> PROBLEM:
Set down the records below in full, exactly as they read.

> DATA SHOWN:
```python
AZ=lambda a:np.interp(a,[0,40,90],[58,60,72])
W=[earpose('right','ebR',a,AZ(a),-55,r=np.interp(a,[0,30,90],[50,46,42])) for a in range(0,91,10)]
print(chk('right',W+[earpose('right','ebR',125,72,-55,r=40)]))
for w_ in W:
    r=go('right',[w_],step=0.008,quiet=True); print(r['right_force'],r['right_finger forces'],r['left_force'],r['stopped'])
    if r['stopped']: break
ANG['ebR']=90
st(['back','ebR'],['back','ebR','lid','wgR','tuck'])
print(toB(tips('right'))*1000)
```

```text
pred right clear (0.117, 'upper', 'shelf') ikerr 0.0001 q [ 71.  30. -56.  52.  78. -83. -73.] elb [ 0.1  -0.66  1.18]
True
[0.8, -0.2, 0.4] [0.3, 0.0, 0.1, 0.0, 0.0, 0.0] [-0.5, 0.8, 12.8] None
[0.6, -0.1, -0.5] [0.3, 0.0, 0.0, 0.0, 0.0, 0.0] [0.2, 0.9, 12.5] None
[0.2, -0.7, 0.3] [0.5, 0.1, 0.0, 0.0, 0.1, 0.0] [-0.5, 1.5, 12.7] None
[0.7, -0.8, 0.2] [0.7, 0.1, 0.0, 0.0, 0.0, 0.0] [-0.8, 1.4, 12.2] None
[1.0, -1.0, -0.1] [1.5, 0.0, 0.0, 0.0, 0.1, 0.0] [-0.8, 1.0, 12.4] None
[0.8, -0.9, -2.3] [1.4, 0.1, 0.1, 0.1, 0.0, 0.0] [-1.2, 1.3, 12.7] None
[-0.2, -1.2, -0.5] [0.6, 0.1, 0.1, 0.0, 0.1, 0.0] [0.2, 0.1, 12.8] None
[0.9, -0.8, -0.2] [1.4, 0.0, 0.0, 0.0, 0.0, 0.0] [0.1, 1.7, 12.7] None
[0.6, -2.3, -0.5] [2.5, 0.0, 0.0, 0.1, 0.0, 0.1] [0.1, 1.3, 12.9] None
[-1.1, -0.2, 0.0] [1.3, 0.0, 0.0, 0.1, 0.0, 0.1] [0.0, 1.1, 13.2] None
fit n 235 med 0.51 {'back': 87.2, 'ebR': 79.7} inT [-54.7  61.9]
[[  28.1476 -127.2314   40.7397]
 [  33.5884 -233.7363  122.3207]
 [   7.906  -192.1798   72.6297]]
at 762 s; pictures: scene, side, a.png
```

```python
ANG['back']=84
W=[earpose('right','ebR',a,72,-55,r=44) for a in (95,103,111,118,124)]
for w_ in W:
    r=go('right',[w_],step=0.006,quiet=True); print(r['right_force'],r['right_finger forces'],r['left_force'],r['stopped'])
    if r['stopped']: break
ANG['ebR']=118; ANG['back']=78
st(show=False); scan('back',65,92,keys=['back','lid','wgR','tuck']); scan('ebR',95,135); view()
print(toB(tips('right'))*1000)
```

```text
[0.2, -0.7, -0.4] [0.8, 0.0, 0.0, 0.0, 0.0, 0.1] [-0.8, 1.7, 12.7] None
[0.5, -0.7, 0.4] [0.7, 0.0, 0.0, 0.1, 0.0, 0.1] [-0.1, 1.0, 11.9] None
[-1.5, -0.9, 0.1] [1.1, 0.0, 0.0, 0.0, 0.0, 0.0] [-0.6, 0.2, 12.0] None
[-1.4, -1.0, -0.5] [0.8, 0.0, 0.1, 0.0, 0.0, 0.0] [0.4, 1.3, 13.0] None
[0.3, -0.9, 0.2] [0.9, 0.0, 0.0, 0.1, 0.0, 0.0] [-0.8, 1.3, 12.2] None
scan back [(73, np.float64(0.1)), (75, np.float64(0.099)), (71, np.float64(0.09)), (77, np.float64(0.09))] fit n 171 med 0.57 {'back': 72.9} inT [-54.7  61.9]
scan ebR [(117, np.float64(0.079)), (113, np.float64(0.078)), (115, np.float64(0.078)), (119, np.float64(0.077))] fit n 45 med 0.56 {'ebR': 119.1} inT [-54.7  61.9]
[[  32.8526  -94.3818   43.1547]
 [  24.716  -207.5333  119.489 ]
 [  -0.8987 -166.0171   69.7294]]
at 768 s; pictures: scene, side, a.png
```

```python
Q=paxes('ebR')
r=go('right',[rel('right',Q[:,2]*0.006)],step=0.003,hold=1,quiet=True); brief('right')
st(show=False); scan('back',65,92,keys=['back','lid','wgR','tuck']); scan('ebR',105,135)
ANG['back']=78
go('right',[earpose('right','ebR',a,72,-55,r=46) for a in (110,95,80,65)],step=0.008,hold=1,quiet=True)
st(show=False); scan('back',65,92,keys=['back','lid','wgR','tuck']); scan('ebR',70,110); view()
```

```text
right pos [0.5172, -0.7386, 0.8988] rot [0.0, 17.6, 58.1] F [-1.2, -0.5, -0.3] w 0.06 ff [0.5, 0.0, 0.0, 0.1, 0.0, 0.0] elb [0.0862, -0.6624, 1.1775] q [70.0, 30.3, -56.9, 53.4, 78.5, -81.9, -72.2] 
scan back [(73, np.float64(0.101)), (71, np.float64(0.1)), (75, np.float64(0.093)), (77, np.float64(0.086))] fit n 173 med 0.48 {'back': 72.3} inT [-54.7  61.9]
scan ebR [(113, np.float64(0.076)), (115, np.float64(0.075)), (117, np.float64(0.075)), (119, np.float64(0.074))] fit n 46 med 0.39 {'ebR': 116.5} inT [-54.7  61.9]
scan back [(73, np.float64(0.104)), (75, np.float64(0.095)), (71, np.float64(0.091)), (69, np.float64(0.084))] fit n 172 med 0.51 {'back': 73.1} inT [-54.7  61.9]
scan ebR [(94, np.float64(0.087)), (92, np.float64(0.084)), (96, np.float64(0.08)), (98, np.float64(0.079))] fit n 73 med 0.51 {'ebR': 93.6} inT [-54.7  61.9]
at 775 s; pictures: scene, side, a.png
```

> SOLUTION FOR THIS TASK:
```python
AZ=lambda a:np.interp(a,[0,40,90],[58,60,72])
W=[earpose('right','ebR',a,AZ(a),-55,r=np.interp(a,[0,30,90],[50,46,42])) for a in range(0,91,10)]
print(chk('right',W+[earpose('right','ebR',125,72,-55,r=40)]))
for w_ in W:
    r=go('right',[w_],step=0.008,quiet=True); print(r['right_force'],r['right_finger forces'],r['left_force'],r['stopped'])
    if r['stopped']: break
ANG['ebR']=90
st(['back','ebR'],['back','ebR','lid','wgR','tuck'])
print(toB(tips('right'))*1000)
```

```text
pred right clear (0.117, 'upper', 'shelf') ikerr 0.0001 q [ 71.  30. -56.  52.  78. -83. -73.] elb [ 0.1  -0.66  1.18]
True
[0.8, -0.2, 0.4] [0.3, 0.0, 0.1, 0.0, 0.0, 0.0] [-0.5, 0.8, 12.8] None
[0.6, -0.1, -0.5] [0.3, 0.0, 0.0, 0.0, 0.0, 0.0] [0.2, 0.9, 12.5] None
[0.2, -0.7, 0.3] [0.5, 0.1, 0.0, 0.0, 0.1, 0.0] [-0.5, 1.5, 12.7] None
[0.7, -0.8, 0.2] [0.7, 0.1, 0.0, 0.0, 0.0, 0.0] [-0.8, 1.4, 12.2] None
[1.0, -1.0, -0.1] [1.5, 0.0, 0.0, 0.0, 0.1, 0.0] [-0.8, 1.0, 12.4] None
[0.8, -0.9, -2.3] [1.4, 0.1, 0.1, 0.1, 0.0, 0.0] [-1.2, 1.3, 12.7] None
[-0.2, -1.2, -0.5] [0.6, 0.1, 0.1, 0.0, 0.1, 0.0] [0.2, 0.1, 12.8] None
[0.9, -0.8, -0.2] [1.4, 0.0, 0.0, 0.0, 0.0, 0.0] [0.1, 1.7, 12.7] None
[0.6, -2.3, -0.5] [2.5, 0.0, 0.0, 0.1, 0.0, 0.1] [0.1, 1.3, 12.9] None
[-1.1, -0.2, 0.0] [1.3, 0.0, 0.0, 0.1, 0.0, 0.1] [0.0, 1.1, 13.2] None
fit n 235 med 0.51 {'back': 87.2, 'ebR': 79.7} inT [-54.7  61.9]
[[  28.1476 -127.2314   40.7397]
 [  33.5884 -233.7363  122.3207]
 [   7.906  -192.1798   72.6297]]
at 762 s; pictures: scene, side, a.png
```

```python
ANG['back']=84
W=[earpose('right','ebR',a,72,-55,r=44) for a in (95,103,111,118,124)]
for w_ in W:
    r=go('right',[w_],step=0.006,quiet=True); print(r['right_force'],r['right_finger forces'],r['left_force'],r['stopped'])
    if r['stopped']: break
ANG['ebR']=118; ANG['back']=78
st(show=False); scan('back',65,92,keys=['back','lid','wgR','tuck']); scan('ebR',95,135); view()
print(toB(tips('right'))*1000)
```

```text
[0.2, -0.7, -0.4] [0.8, 0.0, 0.0, 0.0, 0.0, 0.1] [-0.8, 1.7, 12.7] None
[0.5, -0.7, 0.4] [0.7, 0.0, 0.0, 0.1, 0.0, 0.1] [-0.1, 1.0, 11.9] None
[-1.5, -0.9, 0.1] [1.1, 0.0, 0.0, 0.0, 0.0, 0.0] [-0.6, 0.2, 12.0] None
[-1.4, -1.0, -0.5] [0.8, 0.0, 0.1, 0.0, 0.0, 0.0] [0.4, 1.3, 13.0] None
[0.3, -0.9, 0.2] [0.9, 0.0, 0.0, 0.1, 0.0, 0.0] [-0.8, 1.3, 12.2] None
scan back [(73, np.float64(0.1)), (75, np.float64(0.099)), (71, np.float64(0.09)), (77, np.float64(0.09))] fit n 171 med 0.57 {'back': 72.9} inT [-54.7  61.9]
scan ebR [(117, np.float64(0.079)), (113, np.float64(0.078)), (115, np.float64(0.078)), (119, np.float64(0.077))] fit n 45 med 0.56 {'ebR': 119.1} inT [-54.7  61.9]
[[  32.8526  -94.3818   43.1547]
 [  24.716  -207.5333  119.489 ]
 [  -0.8987 -166.0171   69.7294]]
at 768 s; pictures: scene, side, a.png
```

```python
Q=paxes('ebR')
r=go('right',[rel('right',Q[:,2]*0.006)],step=0.003,hold=1,quiet=True); brief('right')
st(show=False); scan('back',65,92,keys=['back','lid','wgR','tuck']); scan('ebR',105,135)
ANG['back']=78
go('right',[earpose('right','ebR',a,72,-55,r=46) for a in (110,95,80,65)],step=0.008,hold=1,quiet=True)
st(show=False); scan('back',65,92,keys=['back','lid','wgR','tuck']); scan('ebR',70,110); view()
```

```text
right pos [0.5172, -0.7386, 0.8988] rot [0.0, 17.6, 58.1] F [-1.2, -0.5, -0.3] w 0.06 ff [0.5, 0.0, 0.0, 0.1, 0.0, 0.0] elb [0.0862, -0.6624, 1.1775] q [70.0, 30.3, -56.9, 53.4, 78.5, -81.9, -72.2] 
scan back [(73, np.float64(0.101)), (71, np.float64(0.1)), (75, np.float64(0.093)), (77, np.float64(0.086))] fit n 173 med 0.48 {'back': 72.3} inT [-54.7  61.9]
scan ebR [(113, np.float64(0.076)), (115, np.float64(0.075)), (117, np.float64(0.075)), (119, np.float64(0.074))] fit n 46 med 0.39 {'ebR': 116.5} inT [-54.7  61.9]
scan back [(73, np.float64(0.104)), (75, np.float64(0.095)), (71, np.float64(0.091)), (69, np.float64(0.084))] fit n 172 med 0.51 {'back': 73.1} inT [-54.7  61.9]
scan ebR [(94, np.float64(0.087)), (92, np.float64(0.084)), (96, np.float64(0.08)), (98, np.float64(0.079))] fit n 73 med 0.51 {'ebR': 93.6} inT [-54.7  61.9]
at 775 s; pictures: scene, side, a.png
```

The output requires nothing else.